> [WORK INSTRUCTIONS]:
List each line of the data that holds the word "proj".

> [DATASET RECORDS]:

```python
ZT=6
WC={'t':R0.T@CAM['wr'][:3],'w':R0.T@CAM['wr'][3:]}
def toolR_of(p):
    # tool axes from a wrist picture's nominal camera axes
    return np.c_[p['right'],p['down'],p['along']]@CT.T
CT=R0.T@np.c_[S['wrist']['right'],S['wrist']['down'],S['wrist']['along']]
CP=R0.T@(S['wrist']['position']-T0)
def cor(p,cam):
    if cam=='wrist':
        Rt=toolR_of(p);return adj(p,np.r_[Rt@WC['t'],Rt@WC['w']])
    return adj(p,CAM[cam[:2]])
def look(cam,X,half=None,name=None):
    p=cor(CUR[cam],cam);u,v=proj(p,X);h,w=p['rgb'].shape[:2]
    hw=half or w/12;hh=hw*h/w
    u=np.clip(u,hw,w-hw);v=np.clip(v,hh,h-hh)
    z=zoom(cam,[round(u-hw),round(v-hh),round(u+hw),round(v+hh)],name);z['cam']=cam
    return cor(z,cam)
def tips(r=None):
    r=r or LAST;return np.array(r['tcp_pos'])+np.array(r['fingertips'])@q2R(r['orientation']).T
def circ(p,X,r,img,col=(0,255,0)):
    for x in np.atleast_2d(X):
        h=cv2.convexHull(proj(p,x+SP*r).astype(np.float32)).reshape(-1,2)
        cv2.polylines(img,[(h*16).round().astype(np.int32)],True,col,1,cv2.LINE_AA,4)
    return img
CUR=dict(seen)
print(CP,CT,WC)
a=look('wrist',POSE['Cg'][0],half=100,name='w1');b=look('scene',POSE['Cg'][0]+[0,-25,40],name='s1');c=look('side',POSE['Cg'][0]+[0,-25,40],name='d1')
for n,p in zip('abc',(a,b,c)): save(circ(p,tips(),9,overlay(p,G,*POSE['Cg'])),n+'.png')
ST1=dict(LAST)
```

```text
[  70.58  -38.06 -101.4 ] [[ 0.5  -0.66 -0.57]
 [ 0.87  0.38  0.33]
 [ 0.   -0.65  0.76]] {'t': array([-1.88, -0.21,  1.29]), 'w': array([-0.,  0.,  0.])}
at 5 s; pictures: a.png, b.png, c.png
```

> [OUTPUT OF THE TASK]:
    p=cor(CUR[cam],cam);u,v=proj(p,X);h,w=p['rgb'].shape[:2]
        h=cv2.convexHull(proj(p,x+SP*r).astype(np.float32)).reshape(-1,2)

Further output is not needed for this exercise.